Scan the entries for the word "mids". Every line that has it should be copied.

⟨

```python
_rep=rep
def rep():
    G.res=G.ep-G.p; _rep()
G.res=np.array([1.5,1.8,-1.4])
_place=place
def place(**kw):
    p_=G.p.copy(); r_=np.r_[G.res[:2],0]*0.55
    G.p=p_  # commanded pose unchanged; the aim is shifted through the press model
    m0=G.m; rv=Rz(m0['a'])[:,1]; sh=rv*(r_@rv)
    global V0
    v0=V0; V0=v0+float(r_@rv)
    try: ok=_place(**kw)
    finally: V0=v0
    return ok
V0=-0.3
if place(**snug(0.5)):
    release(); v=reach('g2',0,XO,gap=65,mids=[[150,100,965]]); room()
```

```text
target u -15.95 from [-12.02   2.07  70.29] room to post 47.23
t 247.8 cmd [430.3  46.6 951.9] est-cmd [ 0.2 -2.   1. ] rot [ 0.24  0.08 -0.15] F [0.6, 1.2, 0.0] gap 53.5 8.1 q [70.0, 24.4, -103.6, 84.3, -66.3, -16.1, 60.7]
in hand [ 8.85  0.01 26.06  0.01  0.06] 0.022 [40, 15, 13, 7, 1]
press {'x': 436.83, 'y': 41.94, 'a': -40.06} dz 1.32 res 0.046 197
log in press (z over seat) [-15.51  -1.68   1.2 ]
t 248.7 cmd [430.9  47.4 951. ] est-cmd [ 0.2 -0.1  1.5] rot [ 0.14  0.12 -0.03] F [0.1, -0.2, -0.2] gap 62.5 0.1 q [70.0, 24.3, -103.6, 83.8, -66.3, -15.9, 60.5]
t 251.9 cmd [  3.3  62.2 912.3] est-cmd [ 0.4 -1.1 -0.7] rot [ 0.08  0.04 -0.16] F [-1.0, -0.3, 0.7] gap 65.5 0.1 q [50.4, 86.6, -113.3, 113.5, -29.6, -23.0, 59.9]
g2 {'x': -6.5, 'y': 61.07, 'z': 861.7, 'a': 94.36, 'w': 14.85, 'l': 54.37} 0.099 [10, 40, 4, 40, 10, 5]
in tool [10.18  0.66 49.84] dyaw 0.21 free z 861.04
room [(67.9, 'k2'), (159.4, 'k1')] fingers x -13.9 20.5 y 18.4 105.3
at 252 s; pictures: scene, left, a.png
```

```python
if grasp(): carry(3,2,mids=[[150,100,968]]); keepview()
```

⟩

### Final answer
    release(); v=reach('g2',0,XO,gap=65,mids=[[150,100,965]]); room()
if grasp(): carry(3,2,mids=[[150,100,968]]); keepview()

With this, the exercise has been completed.